What use can be made of the large photographing planes that have been
developed during the war to such a degree of perfection? In peace times
they will have many interesting duties awaiting them. The motion picture
producers will no doubt employ them very widely. Flying over our country
from end to end they will bring back wonderful panoramic views. They
will explore the beauties of the Yukon and show us the peaks of the
Rockies in all their majestic grandeur. They will be taken to other
continents and sent on photographing flights into regions that have
scarcely been trod by human feet, and they will bring home to us
remarkable views of jungles where wild animals roam. Pictures which the
motion picture man of to-day with his camera has often risked his life
to secure, the nimble photographing plane will secure with the utmost
ease.

And that suggests another possible rôle of the airplane in times of
peace: that of exploration. As we think of Peary, pushing with his
valiant party across the ice fields of the far North, struggling month
after month to attain his goal, and returning to the same hard effort
each time his expedition failed, we cannot help wishing for his sake
that the airplane had reached its present state of development when his
difficult undertaking of finding the North Pole began. Who knows but
that Peary the pilot might have attained his objective many years before
he did, providing of course he had had a machine of the modern type to
fly in. Certainly one of the coming uses of the airplane will be that of
penetrating into unknown quarters of the earth. Acting on the
information which we can thus obtain we may be able to open up new
stores of wealth and new territories to man.

The enormous boom that has been given to aircraft production by the war
ought to have at least one happy result in peace times: it should reduce
the cost of the airplane. When that is brought within the means of the
average prosperous citizen, we may expect to see flying become a popular
sport. The man who now sets forth on a cross country pleasure trip in
his automobile, will find still greater enjoyment in a cross country
flight. High above the dusty country roads, he will be able to skim
happily through the blue, enjoying his isolation and able to gaze out
for many miles in all directions over the beautiful panorama of the
earth. The plane which he pilots will no doubt be so designed as to
possess unusual stability. It will to a large extent be "fool proof."
Its owner will enjoy the comfortable feeling which comes from a sense of
security, and at the same time will have all the delightful sensations
of an adventurer in the clouds. He will find the air at high altitudes
invigorating, and so he will gain in health as he never could have done
by motoring over the solid earth.

When men take to flying in large numbers no doubt we will have to have
some sort of traffic regulations of the sky, but these will never need
to be so strict as upon the ground, for the air is not a single track
but a wide, limitless expanse, in which airplanes can fly in many
directions and at many altitudes. There will never be any need of
passing to the left of the machine ahead of you or signaling behind that
you are slowing down; for ten chances to one you will never encounter
another plane directly in your line of flight, and if you do it will be
a simple matter to dive below or climb over him, continuing your journey
in a higher stratum of air. There will probably be laws controlling
flights over cities and communities, where an accident to the flier
might endanger the lives below. What is likely to happen is that certain
"highways" of the air will be established legally, extending in many
directions over the country. In these directions the private airman will
be permitted to fly for pleasure, while at certain intervals along the
routes public landing grounds will be maintained.

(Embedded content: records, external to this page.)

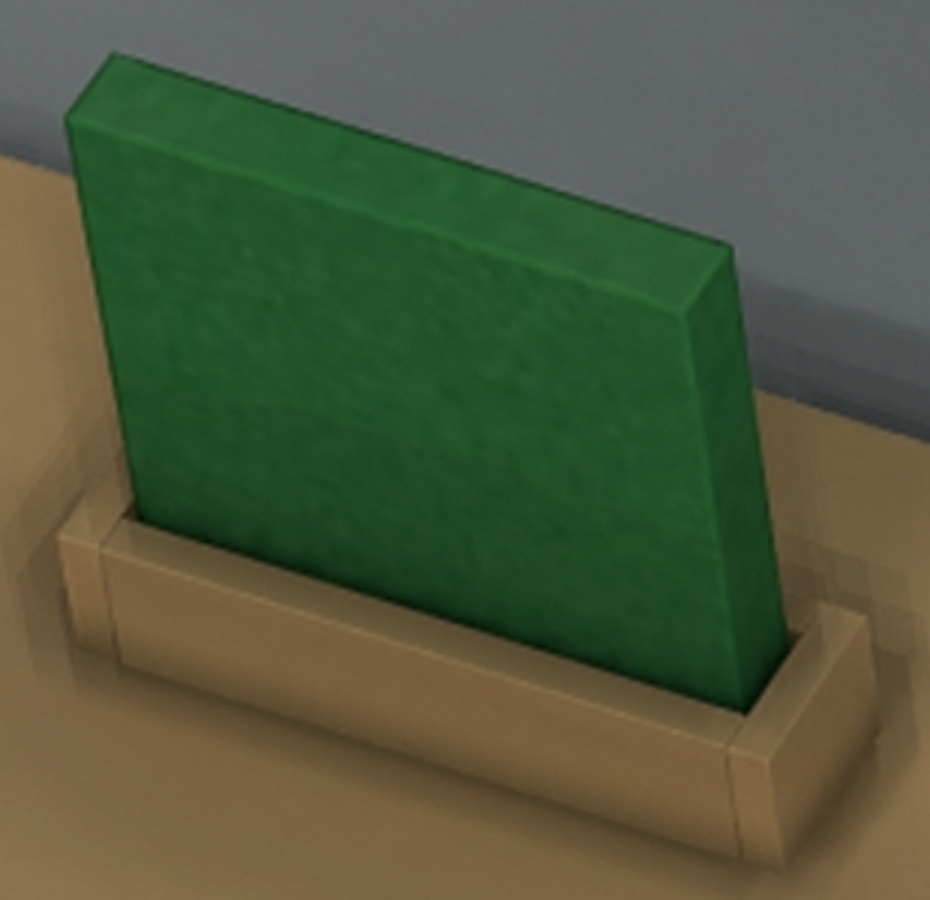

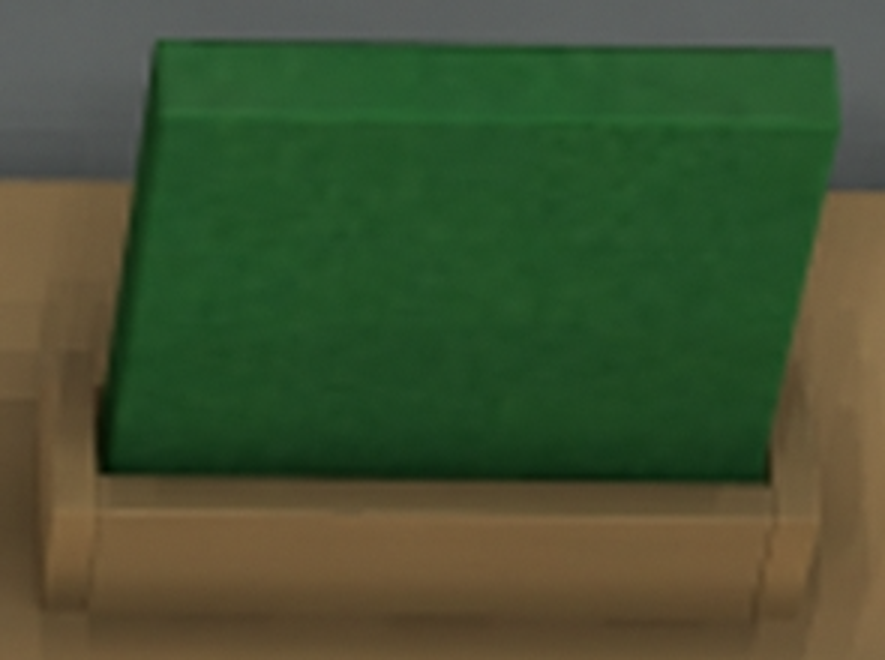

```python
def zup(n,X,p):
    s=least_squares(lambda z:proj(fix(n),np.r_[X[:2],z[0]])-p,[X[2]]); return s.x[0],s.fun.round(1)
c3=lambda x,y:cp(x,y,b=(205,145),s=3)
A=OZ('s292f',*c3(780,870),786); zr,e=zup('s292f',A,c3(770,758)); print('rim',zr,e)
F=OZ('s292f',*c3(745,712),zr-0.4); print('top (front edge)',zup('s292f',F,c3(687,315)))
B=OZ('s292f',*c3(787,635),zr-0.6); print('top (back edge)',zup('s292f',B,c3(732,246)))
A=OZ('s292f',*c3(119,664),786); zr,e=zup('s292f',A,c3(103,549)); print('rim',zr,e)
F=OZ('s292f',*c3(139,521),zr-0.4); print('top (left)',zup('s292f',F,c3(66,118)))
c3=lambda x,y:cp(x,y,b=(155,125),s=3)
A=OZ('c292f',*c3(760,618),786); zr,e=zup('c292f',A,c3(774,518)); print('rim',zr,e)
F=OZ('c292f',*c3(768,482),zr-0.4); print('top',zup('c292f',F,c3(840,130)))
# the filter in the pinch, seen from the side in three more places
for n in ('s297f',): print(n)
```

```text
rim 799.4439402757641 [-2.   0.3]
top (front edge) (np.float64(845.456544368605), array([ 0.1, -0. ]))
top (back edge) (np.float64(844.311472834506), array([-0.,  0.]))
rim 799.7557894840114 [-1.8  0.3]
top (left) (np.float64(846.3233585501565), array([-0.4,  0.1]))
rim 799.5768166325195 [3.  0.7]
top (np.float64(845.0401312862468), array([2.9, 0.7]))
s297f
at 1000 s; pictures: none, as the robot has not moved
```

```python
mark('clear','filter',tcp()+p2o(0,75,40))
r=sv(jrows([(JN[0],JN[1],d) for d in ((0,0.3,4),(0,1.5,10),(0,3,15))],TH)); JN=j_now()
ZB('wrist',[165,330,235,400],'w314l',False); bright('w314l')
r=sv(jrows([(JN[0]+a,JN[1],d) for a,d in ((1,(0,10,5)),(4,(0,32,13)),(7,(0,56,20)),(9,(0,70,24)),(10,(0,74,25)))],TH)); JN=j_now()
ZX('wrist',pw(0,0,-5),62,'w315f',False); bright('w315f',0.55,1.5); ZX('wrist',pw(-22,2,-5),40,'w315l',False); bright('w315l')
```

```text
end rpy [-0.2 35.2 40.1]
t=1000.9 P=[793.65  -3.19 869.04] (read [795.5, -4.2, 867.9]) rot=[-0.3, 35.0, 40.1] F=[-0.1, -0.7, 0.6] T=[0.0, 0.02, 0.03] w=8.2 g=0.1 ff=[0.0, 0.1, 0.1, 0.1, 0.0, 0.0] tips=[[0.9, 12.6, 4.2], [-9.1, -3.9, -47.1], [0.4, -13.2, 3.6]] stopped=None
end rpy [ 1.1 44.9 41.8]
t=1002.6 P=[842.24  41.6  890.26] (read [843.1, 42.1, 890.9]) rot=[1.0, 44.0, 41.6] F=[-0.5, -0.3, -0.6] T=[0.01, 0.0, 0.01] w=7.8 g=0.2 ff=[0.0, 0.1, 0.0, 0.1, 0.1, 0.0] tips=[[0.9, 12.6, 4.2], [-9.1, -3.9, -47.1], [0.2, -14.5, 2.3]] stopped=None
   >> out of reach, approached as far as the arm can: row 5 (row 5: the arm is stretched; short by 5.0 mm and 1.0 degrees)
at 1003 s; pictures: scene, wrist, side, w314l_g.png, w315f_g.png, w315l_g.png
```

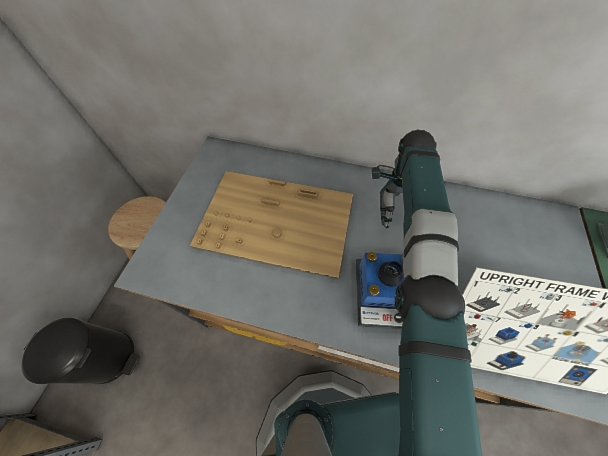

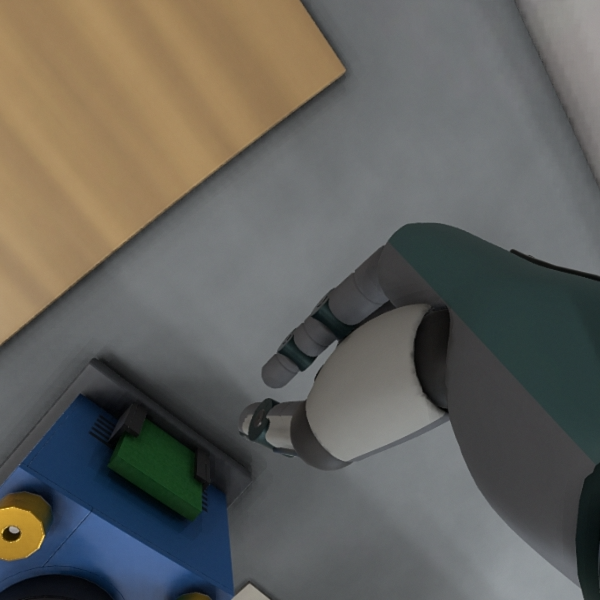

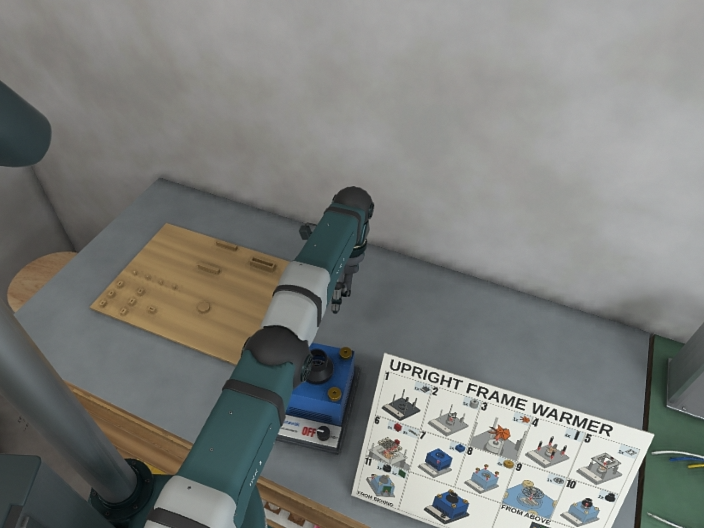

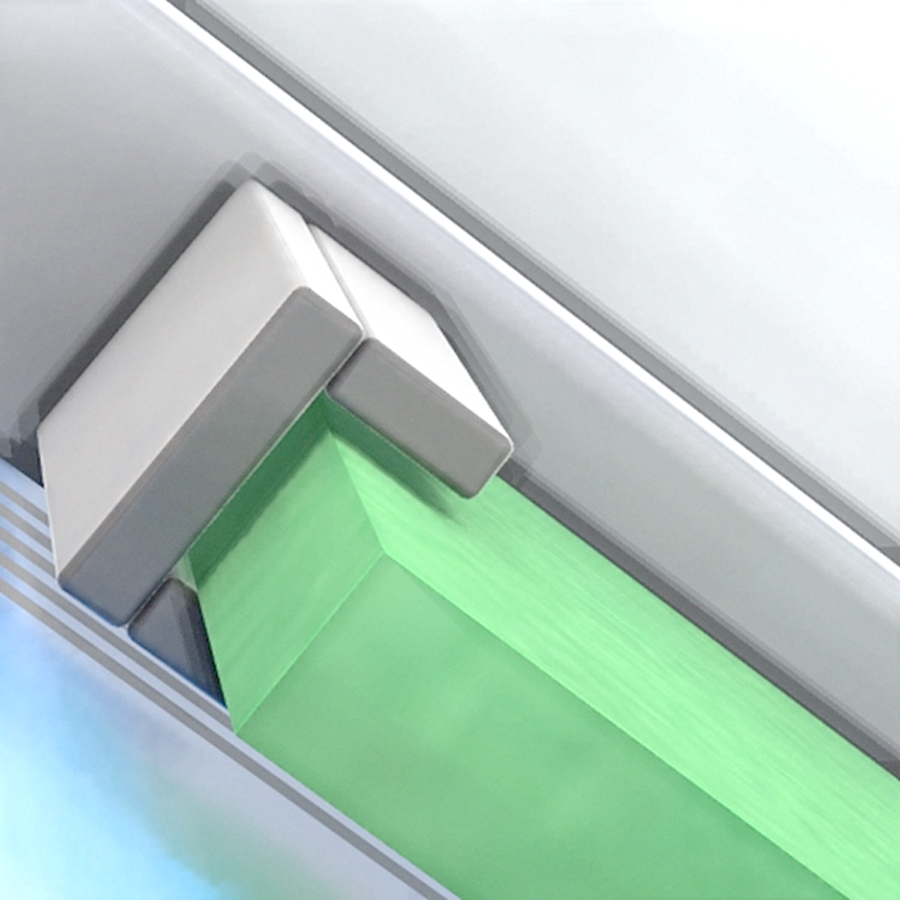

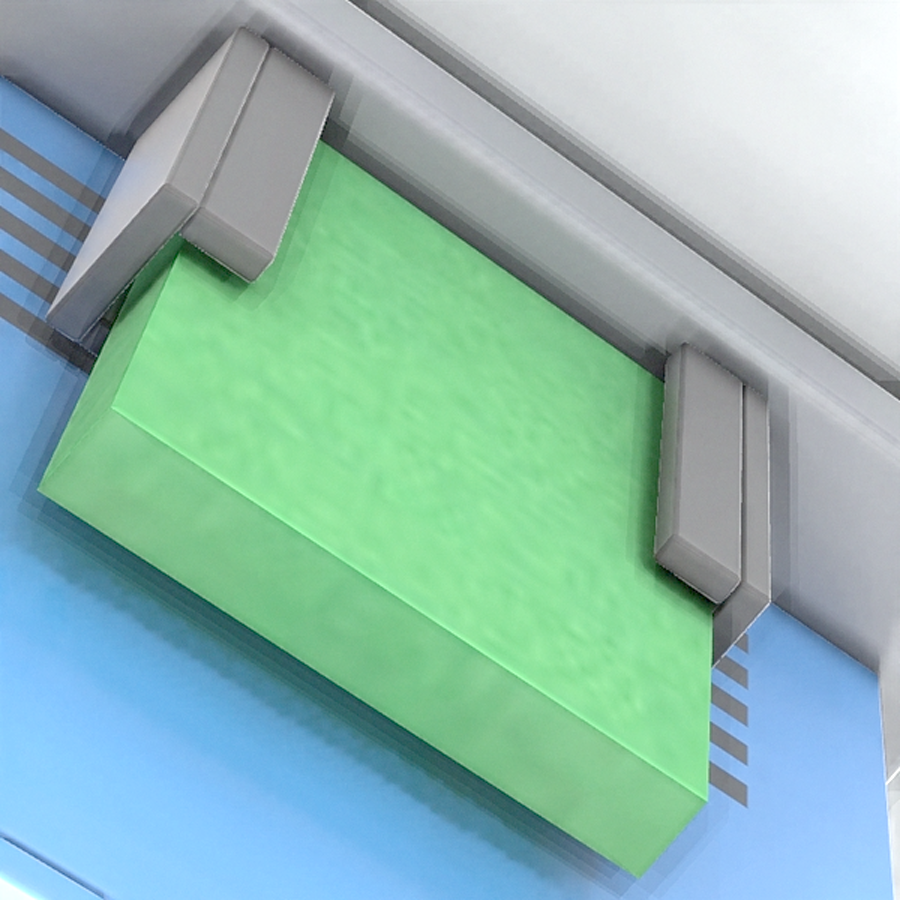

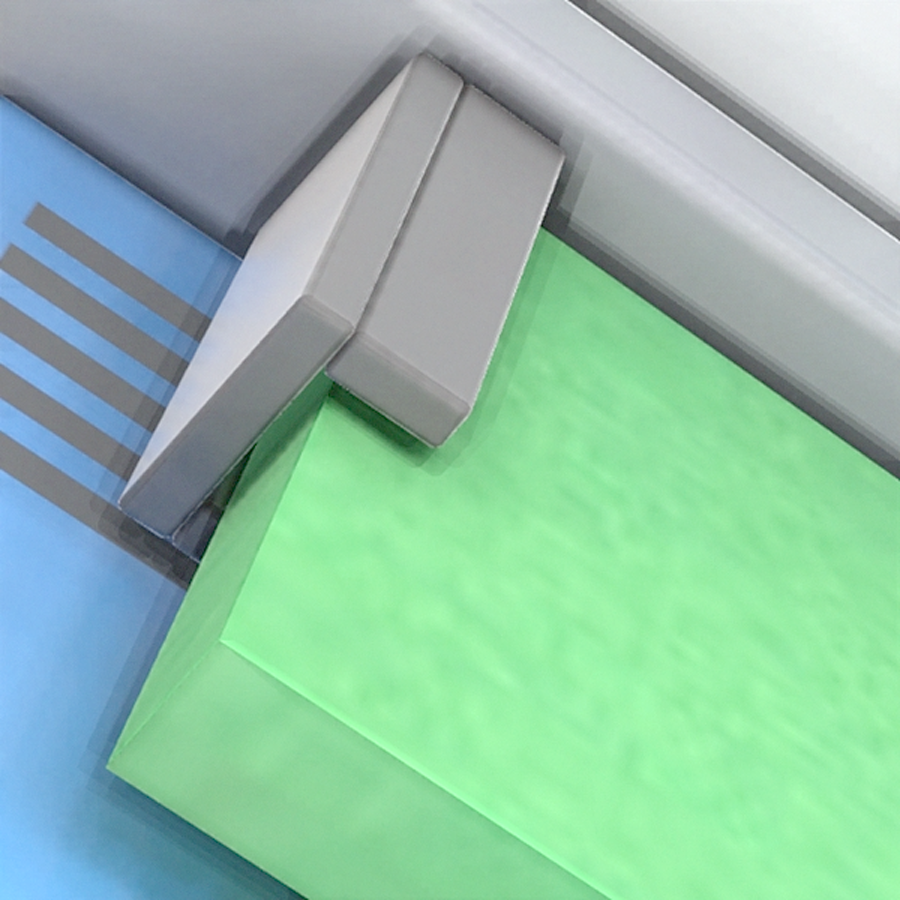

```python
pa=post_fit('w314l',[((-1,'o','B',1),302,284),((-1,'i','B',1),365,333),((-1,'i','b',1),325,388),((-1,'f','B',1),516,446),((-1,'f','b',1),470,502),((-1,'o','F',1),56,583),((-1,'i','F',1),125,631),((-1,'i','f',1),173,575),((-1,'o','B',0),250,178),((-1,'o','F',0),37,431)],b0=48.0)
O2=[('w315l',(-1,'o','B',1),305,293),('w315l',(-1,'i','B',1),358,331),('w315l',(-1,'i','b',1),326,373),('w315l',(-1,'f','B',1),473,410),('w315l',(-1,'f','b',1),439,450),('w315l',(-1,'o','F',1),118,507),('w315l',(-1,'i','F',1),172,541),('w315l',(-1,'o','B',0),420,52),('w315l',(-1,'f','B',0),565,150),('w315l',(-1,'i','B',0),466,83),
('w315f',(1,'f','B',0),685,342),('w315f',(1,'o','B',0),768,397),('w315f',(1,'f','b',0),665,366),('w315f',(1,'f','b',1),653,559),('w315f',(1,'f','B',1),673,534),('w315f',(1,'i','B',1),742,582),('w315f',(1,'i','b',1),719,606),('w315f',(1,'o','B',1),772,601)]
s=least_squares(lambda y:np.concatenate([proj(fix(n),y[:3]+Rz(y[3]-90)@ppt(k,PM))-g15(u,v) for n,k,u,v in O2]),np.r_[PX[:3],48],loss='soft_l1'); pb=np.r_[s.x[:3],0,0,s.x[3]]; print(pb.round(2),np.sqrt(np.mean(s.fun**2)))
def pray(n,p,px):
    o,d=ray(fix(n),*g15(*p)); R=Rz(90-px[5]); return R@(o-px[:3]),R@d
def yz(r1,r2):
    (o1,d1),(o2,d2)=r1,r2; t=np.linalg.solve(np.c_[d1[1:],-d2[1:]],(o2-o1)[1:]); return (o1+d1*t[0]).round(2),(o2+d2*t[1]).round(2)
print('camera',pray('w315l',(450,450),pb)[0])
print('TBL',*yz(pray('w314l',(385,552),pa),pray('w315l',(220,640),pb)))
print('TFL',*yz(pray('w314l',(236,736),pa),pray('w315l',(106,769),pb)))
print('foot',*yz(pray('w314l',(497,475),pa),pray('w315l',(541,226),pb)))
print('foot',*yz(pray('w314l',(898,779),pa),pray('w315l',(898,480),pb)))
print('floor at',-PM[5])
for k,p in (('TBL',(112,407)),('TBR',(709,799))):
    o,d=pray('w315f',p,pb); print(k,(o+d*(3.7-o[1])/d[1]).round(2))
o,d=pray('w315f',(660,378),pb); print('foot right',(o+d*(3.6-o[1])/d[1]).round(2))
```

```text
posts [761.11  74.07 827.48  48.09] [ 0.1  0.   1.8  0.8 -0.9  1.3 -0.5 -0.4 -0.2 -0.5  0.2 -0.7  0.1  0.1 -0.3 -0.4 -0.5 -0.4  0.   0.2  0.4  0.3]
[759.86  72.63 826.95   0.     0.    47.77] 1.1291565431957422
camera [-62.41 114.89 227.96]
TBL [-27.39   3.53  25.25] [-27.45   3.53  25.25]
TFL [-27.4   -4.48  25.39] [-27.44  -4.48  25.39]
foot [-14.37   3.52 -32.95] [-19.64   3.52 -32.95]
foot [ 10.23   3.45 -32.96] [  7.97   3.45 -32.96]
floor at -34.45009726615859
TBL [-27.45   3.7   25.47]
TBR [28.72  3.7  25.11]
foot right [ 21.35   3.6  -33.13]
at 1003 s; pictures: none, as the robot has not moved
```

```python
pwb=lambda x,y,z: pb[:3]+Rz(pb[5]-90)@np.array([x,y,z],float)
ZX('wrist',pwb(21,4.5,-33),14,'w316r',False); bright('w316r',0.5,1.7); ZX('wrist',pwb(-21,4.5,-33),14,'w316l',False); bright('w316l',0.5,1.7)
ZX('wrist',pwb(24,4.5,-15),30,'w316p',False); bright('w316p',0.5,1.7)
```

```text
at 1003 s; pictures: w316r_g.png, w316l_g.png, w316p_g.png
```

Landing is still one of the most serious problems the air pilot has to
face, and it is to be hoped that the aircraft builders of the near
future will help him to solve this difficulty. The reason for it, as we
have already seen, is that the airplane secures its buoyancy largely as
a result of its speed. Wings which are large enough to support it when
flying at 150 miles an hour are too small to hold it in the air when its
speed is slowed down. The machine has to be landed while still moving
forward at comparatively the rate of an express train, and this forward
motion can only be checked after the wheels are safely on the ground. If
the engine should be stopped while the airplane is still forty or fifty
feet above the ground, the wings would be unable to support it and it
would come crashing to the earth. But this situation of course makes
matters very difficult for the airman who has not had long experience in
landing his machine. He must come down on a small landing field and
bring his plane to a full stop before he has crashed into the other
machines which perhaps are standing about. His difficulty is added to by
the fact that his propeller only works efficiently at the full speed for
which it was designed. When he slows down in the air preparatory to
landing, it may "slip" backward through the air, instead of driving his
airplane forward at the rate necessary to support its weight. In that
case he is in danger of going into a spin, from which he may not have
time to recover.

For these reasons it is to be hoped that the airplane of the future will
have some form of telescoping wings and of variable pitch propeller.
While these improvements in construction have not been worked out
practically at the present moment, there is every reason to believe that
they may be before long.

But whatever structural difficulties have yet to be overcome in
connection with the airplane, certain it is that the big birds which we
saw so often in the sky during the war, are going to be yet numerous in
peace times. As for the purely military machines, let us hope that their
work is over, and that they may never be called on to fight another
battle in the air. Yet if other wars should come, it is certain that
they would play a still more tremendous rôle than they have in the
present struggle. We can imagine the war of the future being fought
almost entirely above the clouds. The one great contest would be for
victory in the air, since the nation which succeeded in driving its
enemy from the sky would have complete control of the situation on the
ground. All nations will continue to increase their aerial battalions
until they possess formidable fleets, and it will be these, rather than
armies or navies that will go forth to settle future disputes. It is
largely to the aerial supremacy of the Allies that we have to give the
credit for the winning of the present war against the Hun, and it will
be by maintaining their aerial supremacy that the great nations which
have taken their stand for justice and humanity will succeed in
enforcing the reign of Right in the world.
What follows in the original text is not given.